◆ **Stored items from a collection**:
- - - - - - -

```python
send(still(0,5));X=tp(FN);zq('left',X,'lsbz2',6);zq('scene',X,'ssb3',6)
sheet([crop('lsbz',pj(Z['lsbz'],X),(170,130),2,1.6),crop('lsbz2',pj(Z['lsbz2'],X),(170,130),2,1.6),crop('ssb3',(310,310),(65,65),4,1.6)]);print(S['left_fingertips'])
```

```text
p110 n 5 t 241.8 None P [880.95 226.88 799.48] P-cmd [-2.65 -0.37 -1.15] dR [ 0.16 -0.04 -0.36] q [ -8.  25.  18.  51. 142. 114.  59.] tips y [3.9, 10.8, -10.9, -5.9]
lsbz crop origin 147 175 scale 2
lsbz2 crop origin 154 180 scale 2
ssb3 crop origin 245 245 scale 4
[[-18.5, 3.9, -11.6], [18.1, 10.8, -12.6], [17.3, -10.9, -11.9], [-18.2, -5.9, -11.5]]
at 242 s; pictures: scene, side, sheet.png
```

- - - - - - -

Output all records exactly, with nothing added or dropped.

```python
send(still(0,5));X=tp(FN);zq('left',X,'lsbz2',6);zq('scene',X,'ssb3',6)
sheet([crop('lsbz',pj(Z['lsbz'],X),(170,130),2,1.6),crop('lsbz2',pj(Z['lsbz2'],X),(170,130),2,1.6),crop('ssb3',(310,310),(65,65),4,1.6)]);print(S['left_fingertips'])
```

```text
p110 n 5 t 241.8 None P [880.95 226.88 799.48] P-cmd [-2.65 -0.37 -1.15] dR [ 0.16 -0.04 -0.36] q [ -8.  25.  18.  51. 142. 114.  59.] tips y [3.9, 10.8, -10.9, -5.9]
lsbz crop origin 147 175 scale 2
lsbz2 crop origin 154 180 scale 2
ssb3 crop origin 245 245 scale 4
[[-18.5, 3.9, -11.6], [18.1, 10.8, -12.6], [17.3, -10.9, -11.9], [-18.2, -5.9, -11.5]]
at 242 s; pictures: scene, side, sheet.png
```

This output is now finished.